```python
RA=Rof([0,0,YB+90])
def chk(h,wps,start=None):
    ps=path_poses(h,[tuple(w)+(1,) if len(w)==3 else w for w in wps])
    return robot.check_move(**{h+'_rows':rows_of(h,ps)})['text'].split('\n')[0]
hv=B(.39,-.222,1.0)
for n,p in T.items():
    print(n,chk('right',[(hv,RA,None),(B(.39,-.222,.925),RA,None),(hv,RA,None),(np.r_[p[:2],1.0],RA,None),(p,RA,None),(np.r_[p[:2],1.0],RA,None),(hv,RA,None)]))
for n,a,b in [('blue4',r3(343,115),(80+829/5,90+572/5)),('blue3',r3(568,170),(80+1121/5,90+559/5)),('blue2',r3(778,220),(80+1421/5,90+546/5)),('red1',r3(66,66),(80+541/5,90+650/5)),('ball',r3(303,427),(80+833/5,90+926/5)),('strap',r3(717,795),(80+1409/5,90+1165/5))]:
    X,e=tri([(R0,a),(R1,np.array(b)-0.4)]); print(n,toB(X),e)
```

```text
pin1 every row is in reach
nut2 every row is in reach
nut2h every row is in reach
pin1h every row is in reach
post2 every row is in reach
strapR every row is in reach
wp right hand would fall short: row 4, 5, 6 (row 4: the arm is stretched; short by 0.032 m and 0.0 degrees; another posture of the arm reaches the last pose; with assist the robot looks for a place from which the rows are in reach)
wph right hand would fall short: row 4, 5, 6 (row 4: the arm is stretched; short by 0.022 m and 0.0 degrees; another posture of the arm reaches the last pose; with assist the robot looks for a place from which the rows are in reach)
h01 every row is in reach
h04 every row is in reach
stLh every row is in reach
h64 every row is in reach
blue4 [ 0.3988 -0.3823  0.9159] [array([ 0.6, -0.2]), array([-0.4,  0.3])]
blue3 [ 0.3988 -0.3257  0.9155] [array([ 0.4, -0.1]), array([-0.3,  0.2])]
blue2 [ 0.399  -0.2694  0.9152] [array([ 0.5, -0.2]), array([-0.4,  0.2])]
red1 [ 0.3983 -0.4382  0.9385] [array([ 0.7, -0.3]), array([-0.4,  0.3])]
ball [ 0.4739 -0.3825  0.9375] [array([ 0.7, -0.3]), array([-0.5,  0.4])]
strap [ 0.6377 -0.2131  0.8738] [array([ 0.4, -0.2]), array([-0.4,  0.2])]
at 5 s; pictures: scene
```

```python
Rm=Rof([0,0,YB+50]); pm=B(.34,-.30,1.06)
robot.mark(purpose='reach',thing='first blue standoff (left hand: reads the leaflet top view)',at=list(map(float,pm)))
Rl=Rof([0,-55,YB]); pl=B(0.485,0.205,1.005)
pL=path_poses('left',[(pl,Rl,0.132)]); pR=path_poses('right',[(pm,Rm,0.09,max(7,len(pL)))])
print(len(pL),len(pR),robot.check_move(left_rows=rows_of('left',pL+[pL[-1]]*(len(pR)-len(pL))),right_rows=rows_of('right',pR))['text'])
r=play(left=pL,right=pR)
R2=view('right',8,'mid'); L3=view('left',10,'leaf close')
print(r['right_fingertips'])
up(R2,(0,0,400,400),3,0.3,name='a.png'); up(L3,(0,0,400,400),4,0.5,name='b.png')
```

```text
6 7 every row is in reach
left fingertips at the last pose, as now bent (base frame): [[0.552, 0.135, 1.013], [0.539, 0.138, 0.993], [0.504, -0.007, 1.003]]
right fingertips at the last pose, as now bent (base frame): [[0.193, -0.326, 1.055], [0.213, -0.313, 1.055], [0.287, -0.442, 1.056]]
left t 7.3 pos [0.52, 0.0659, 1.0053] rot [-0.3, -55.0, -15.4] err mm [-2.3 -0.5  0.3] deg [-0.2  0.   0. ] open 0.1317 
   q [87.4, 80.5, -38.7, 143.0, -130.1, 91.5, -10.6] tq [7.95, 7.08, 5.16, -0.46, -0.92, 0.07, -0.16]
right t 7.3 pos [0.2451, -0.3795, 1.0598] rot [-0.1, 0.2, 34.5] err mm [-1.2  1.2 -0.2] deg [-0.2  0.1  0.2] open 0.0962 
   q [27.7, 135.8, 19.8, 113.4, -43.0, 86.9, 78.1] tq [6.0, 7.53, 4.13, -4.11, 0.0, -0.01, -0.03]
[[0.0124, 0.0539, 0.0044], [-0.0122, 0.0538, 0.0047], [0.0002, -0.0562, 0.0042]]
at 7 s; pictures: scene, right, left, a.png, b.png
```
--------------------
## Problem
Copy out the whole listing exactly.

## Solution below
```python
RA=Rof([0,0,YB+90])
def chk(h,wps,start=None):
    ps=path_poses(h,[tuple(w)+(1,) if len(w)==3 else w for w in wps])
    return robot.check_move(**{h+'_rows':rows_of(h,ps)})['text'].split('\n')[0]
hv=B(.39,-.222,1.0)
for n,p in T.items():
    print(n,chk('right',[(hv,RA,None),(B(.39,-.222,.925),RA,None),(hv,RA,None),(np.r_[p[:2],1.0],RA,None),(p,RA,None),(np.r_[p[:2],1.0],RA,None),(hv,RA,None)]))
for n,a,b in [('blue4',r3(343,115),(80+829/5,90+572/5)),('blue3',r3(568,170),(80+1121/5,90+559/5)),('blue2',r3(778,220),(80+1421/5,90+546/5)),('red1',r3(66,66),(80+541/5,90+650/5)),('ball',r3(303,427),(80+833/5,90+926/5)),('strap',r3(717,795),(80+1409/5,90+1165/5))]:
    X,e=tri([(R0,a),(R1,np.array(b)-0.4)]); print(n,toB(X),e)
```

```text
pin1 every row is in reach
nut2 every row is in reach
nut2h every row is in reach
pin1h every row is in reach
post2 every row is in reach
strapR every row is in reach
wp right hand would fall short: row 4, 5, 6 (row 4: the arm is stretched; short by 0.032 m and 0.0 degrees; another posture of the arm reaches the last pose; with assist the robot looks for a place from which the rows are in reach)
wph right hand would fall short: row 4, 5, 6 (row 4: the arm is stretched; short by 0.022 m and 0.0 degrees; another posture of the arm reaches the last pose; with assist the robot looks for a place from which the rows are in reach)
h01 every row is in reach
h04 every row is in reach
stLh every row is in reach
h64 every row is in reach
blue4 [ 0.3988 -0.3823  0.9159] [array([ 0.6, -0.2]), array([-0.4,  0.3])]
blue3 [ 0.3988 -0.3257  0.9155] [array([ 0.4, -0.1]), array([-0.3,  0.2])]
blue2 [ 0.399  -0.2694  0.9152] [array([ 0.5, -0.2]), array([-0.4,  0.2])]
red1 [ 0.3983 -0.4382  0.9385] [array([ 0.7, -0.3]), array([-0.4,  0.3])]
ball [ 0.4739 -0.3825  0.9375] [array([ 0.7, -0.3]), array([-0.5,  0.4])]
strap [ 0.6377 -0.2131  0.8738] [array([ 0.4, -0.2]), array([-0.4,  0.2])]
at 5 s; pictures: scene
```

```python
Rm=Rof([0,0,YB+50]); pm=B(.34,-.30,1.06)
robot.mark(purpose='reach',thing='first blue standoff (left hand: reads the leaflet top view)',at=list(map(float,pm)))
Rl=Rof([0,-55,YB]); pl=B(0.485,0.205,1.005)
pL=path_poses('left',[(pl,Rl,0.132)]); pR=path_poses('right',[(pm,Rm,0.09,max(7,len(pL)))])
print(len(pL),len(pR),robot.check_move(left_rows=rows_of('left',pL+[pL[-1]]*(len(pR)-len(pL))),right_rows=rows_of('right',pR))['text'])
r=play(left=pL,right=pR)
R2=view('right',8,'mid'); L3=view('left',10,'leaf close')
print(r['right_fingertips'])
up(R2,(0,0,400,400),3,0.3,name='a.png'); up(L3,(0,0,400,400),4,0.5,name='b.png')
```

```text
6 7 every row is in reach
left fingertips at the last pose, as now bent (base frame): [[0.552, 0.135, 1.013], [0.539, 0.138, 0.993], [0.504, -0.007, 1.003]]
right fingertips at the last pose, as now bent (base frame): [[0.193, -0.326, 1.055], [0.213, -0.313, 1.055], [0.287, -0.442, 1.056]]
left t 7.3 pos [0.52, 0.0659, 1.0053] rot [-0.3, -55.0, -15.4] err mm [-2.3 -0.5  0.3] deg [-0.2  0.   0. ] open 0.1317 
   q [87.4, 80.5, -38.7, 143.0, -130.1, 91.5, -10.6] tq [7.95, 7.08, 5.16, -0.46, -0.92, 0.07, -0.16]
right t 7.3 pos [0.2451, -0.3795, 1.0598] rot [-0.1, 0.2, 34.5] err mm [-1.2  1.2 -0.2] deg [-0.2  0.1  0.2] open 0.0962 
   q [27.7, 135.8, 19.8, 113.4, -43.0, 86.9, 78.1] tq [6.0, 7.53, 4.13, -4.11, 0.0, -0.01, -0.03]
[[0.0124, 0.0539, 0.0044], [-0.0122, 0.0538, 0.0047], [0.0002, -0.0562, 0.0042]]
at 7 s; pictures: scene, right, left, a.png, b.png
```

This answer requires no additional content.